P. Baltzell , ... A.Grand. O'Connor , in Veterinarian Parasitology, 2015

2.four Search

The search was designed with assistance from an information scientist with specialization in veterinary science. The CAB Abstracts search was conducted using the following search cord: "(Calf or calves or moo-cow* or cattle) AND (anthelmintic* OR deworm* OR fenbendazole OR oxfendazole OR albendazole OR ivermectin OR eprinomectin OR doramectin OR moxidectin OR levamisole) AND ("weight gain" or "body weight" or "liveweight gain" or growth or "weaning weight" or weight* or gain* or conception or pregnancy or functioning or "toll benefit assay" or economic science or "body condition" or liveweight or "feed conversion efficiency" OR "BCS" OR "trunk condition score" OR seasons OR "seasonal variation") AND (United states OR "United States" OR Connecticut OR Delaware OR Illinois OR Indiana OR Iowa OR Kansas OR Kentucky OR Maryland OR Massachusetts OR Michigan OR Minnesota OR Missouri OR Nebraska OR New Jersey OR New York OR North Dakota OR Ohio OR Pennsylvania OR Rhode Island OR South Dakota OR Vermont OR Virginia OR Due west Virginia OR Wisconsin). Limits included publication dates in or after 1970 and language express to English. Analogous search terms and limits were used in the remaining 3 databases.

The search in WorldCat (FirstSearch, 1970–2013) was [report and ("experiment station" or extension) and (cattle or beef) and (land proper name or university name)] using the country and institution names in Table 1. Only research reports indexed online were evaluated for eligibility. Titles from each online publication's table of contents were reviewed for every year indexed.

Table 1. Relevant states included in the review.

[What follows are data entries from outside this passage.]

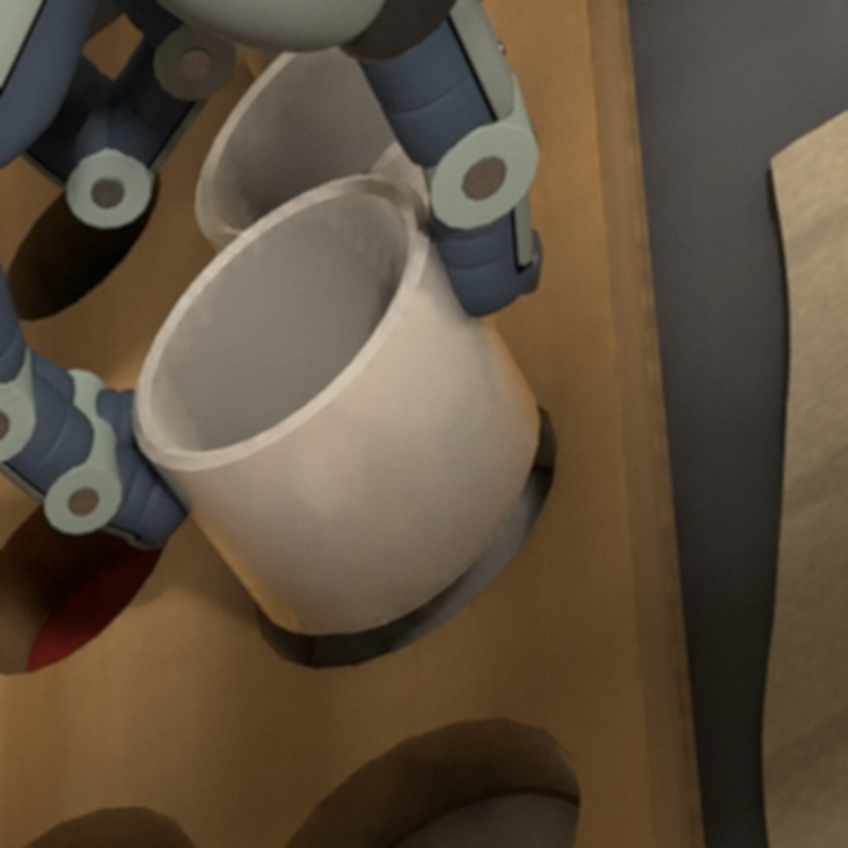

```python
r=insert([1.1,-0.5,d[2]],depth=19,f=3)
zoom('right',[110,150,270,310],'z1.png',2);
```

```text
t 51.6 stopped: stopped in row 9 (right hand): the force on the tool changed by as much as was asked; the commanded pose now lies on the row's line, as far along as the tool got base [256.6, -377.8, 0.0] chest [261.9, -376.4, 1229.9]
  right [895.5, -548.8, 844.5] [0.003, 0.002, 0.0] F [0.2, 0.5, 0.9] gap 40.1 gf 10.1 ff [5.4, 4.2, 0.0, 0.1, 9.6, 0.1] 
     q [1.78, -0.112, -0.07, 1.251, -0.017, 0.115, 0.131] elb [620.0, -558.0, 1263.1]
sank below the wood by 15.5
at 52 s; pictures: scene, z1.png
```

Connecticut Delaware Illinois Indiana Iowa
Kansas Kentucky Maryland Massachusetts Michigan
Minnesota Missouri Nebraska New Jersey New York
North Dakota Ohio Pennsylvania Rhode Isle Due south Dakota
Vermont Virginia West Virginia Wisconsin

Retrieved citations were imported into Endnote X6® (Thomson Reuters©, 2012) and duplicate citations were removed based on title and author. All citations from EndNote X6® were uploaded to Distiller SR® (Bear witness Partners, Canada), a systematic review software plan.